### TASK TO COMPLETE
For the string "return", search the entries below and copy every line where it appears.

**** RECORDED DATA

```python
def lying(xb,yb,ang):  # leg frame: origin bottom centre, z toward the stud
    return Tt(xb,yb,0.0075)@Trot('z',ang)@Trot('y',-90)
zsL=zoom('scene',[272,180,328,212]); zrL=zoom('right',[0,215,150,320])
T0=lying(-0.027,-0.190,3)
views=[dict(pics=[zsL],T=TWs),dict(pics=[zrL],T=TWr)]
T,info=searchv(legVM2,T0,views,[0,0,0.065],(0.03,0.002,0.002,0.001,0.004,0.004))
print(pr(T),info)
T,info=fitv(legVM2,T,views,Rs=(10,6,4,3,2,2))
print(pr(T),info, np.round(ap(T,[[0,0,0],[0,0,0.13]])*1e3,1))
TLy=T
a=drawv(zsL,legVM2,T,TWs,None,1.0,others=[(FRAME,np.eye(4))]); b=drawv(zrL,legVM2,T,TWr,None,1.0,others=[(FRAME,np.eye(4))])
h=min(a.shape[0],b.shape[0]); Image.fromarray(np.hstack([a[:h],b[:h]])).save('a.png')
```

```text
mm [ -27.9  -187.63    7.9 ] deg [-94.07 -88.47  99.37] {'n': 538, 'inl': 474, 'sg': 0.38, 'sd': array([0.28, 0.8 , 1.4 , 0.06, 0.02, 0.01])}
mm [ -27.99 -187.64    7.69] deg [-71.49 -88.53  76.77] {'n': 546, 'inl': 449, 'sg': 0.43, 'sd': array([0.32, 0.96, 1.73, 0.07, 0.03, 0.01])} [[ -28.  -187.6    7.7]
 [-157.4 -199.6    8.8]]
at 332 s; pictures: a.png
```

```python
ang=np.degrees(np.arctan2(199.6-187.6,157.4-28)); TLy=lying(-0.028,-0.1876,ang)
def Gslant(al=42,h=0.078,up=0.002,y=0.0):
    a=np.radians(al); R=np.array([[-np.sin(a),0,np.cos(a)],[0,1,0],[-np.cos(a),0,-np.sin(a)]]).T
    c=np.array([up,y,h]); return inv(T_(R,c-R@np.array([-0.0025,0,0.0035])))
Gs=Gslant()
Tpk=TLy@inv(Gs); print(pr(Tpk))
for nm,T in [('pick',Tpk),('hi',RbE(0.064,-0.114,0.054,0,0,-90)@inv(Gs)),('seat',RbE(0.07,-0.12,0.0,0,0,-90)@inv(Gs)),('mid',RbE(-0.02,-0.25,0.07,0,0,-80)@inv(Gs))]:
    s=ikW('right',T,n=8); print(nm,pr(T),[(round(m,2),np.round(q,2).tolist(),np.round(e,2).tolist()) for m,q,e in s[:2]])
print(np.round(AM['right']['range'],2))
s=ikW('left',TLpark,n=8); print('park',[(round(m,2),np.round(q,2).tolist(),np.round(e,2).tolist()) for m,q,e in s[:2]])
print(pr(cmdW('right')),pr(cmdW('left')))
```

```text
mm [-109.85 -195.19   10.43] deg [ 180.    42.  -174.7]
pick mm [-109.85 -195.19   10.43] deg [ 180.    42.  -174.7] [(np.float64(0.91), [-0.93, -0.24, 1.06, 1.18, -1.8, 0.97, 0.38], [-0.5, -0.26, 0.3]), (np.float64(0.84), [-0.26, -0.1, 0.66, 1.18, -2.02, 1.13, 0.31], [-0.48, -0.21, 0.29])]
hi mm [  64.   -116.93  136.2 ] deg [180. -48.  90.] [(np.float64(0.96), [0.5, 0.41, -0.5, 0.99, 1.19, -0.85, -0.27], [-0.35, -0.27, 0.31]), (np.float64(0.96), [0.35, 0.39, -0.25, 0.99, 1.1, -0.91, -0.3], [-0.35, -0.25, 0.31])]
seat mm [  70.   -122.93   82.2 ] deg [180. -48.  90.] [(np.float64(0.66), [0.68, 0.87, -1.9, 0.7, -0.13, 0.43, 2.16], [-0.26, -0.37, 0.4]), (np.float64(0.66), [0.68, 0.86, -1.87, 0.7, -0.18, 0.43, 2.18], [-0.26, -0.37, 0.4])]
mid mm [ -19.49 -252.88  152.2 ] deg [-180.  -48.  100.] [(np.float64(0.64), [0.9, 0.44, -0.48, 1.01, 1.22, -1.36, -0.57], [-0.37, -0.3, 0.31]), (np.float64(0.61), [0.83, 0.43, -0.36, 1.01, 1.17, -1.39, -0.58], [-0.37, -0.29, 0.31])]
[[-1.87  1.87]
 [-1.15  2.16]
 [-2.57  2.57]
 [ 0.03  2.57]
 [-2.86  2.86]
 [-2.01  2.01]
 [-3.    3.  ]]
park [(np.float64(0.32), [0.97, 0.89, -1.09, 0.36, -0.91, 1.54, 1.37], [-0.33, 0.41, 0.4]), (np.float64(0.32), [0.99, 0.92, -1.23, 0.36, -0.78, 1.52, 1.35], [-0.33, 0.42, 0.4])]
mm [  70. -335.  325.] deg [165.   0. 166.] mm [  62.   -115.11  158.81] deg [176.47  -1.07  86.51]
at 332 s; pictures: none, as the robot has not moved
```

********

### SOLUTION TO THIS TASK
    return Tt(xb,yb,0.0075)@Trot('z',ang)@Trot('y',-90)
    c=np.array([up,y,h]); return inv(T_(R,c-R@np.array([-0.0025,0,0.0035])))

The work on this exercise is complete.